«Und denkt daran: Gebt niemals auf. Niemals»
Zweimal im Jahr und insgesamt zum 27. Mal in zehn Jahren setzt sich ein Konvoi in Bewegung, mit coolen amerikanischen Schlitten, freiwilligen Fahrern und ganz vielen leuchtenden Kinderaugen. Die «Sternenfahrt» führte diesmal von Muri nach Muri, mit Mittagshalt in Hirschthal.
Es gibt Anlässe, bei denen strahlt man auch als Beobachter den ganzen Tag. Mit Stolz steigen Kinder, begleitet von einem Elternteil, in die grossen und edlen US-Cars und winken den Passanten zu, die gar nicht anders können, als mit einem breiten Lachen zurückzuwinken. Diese Kinder müssen mit einer Einschränkung zurecht kommen, und auch ihre Eltern werden bei der Betreuung sehr in Anspruch genommen. Mit der Ausfahrt schenken freiwillige Fahrerinnen und Fahrer aus der US-Car-Szene diesen Menschen ein besonderes Erlebnis. Sie und auch die Fahrgäste kommen aus der ganzen Deutschschweiz.
Der Tross wird vom Motorradclub «Angel Dogs» begleitet, wobei die schweren Jungs für die Sicherheit während der Fahrt sorgen. Die «Angel Dogs» unterstützen Menschen mit Epilepsie und investieren unter anderem in die Anschaffung und Ausbildung von Epilepsie-Begleithunden.
150 Gäste in Hirschthal
45 Fahrzeuge setzten sich diesmal in Bewegung, zum zweiten Mal in diesem Jahr. Wie schon im Juni fuhr der Konvoi mit Ausgangspunkt Muri durch das Seetal, das Wynental und das Suhrental zurück nach Muri. In Hirschthal wurde bei der Huplant Pflanzenkulturen AG zum Mittagessen Halt gemacht, Die Inhaberfamilie Huber ist eine der Sponsoren, die den Anlass unterstützen. «Wir waren selber betroffen mit einer einschneidenden Situation, als unser Sohn zweimal mit einem Hirntumor zu kämpfen hatte», erzählte Adrian Huber. Seine vierköpfige Familie habe das Leben komplett umgestellt, man passte die Ernährung an, das Bewusstsein des Lebens sei ein völlig anderes geworden.

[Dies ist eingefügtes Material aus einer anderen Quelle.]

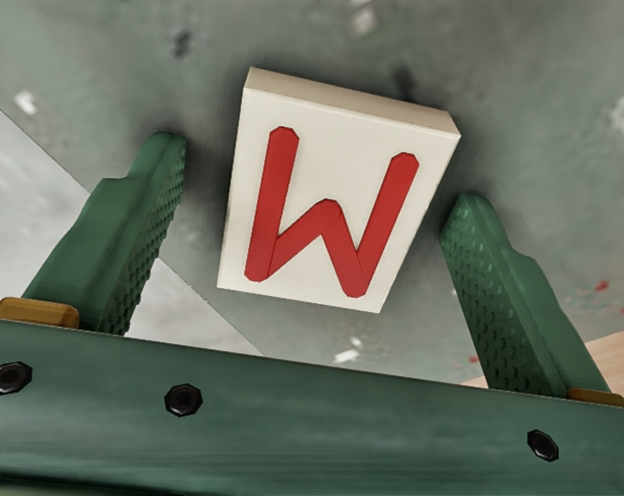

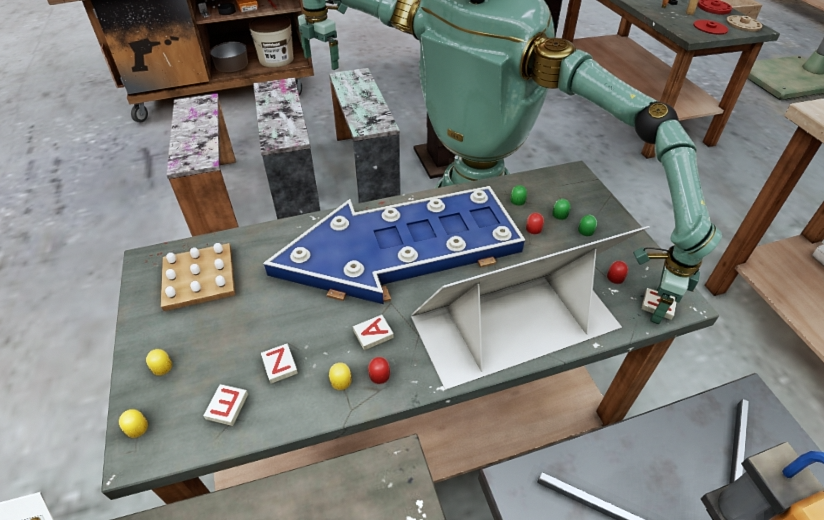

Heute, zum 25-jährigen Bestehen der Firma Huplant, sei es Zeit, etwas zurückzugeben. «Ich habe nicht so gern zu grosse Anlässe, mit der falschen Musik, dem falschem Essen, die Reden sind zu lang, und es gibt immer etwas auszusetzen.» Stattdessen setze er das Budget in verschiedene Projekte wie dieses ein. Die über 150 Gäste durften sich an einem reichhaltigen Buffet verköstigen, das Dessertangebot erfüllte sämtliche Träume, und die vielen kleinen und grossen Gespräche an den Tischen rundeten den Zwischenstopp ab.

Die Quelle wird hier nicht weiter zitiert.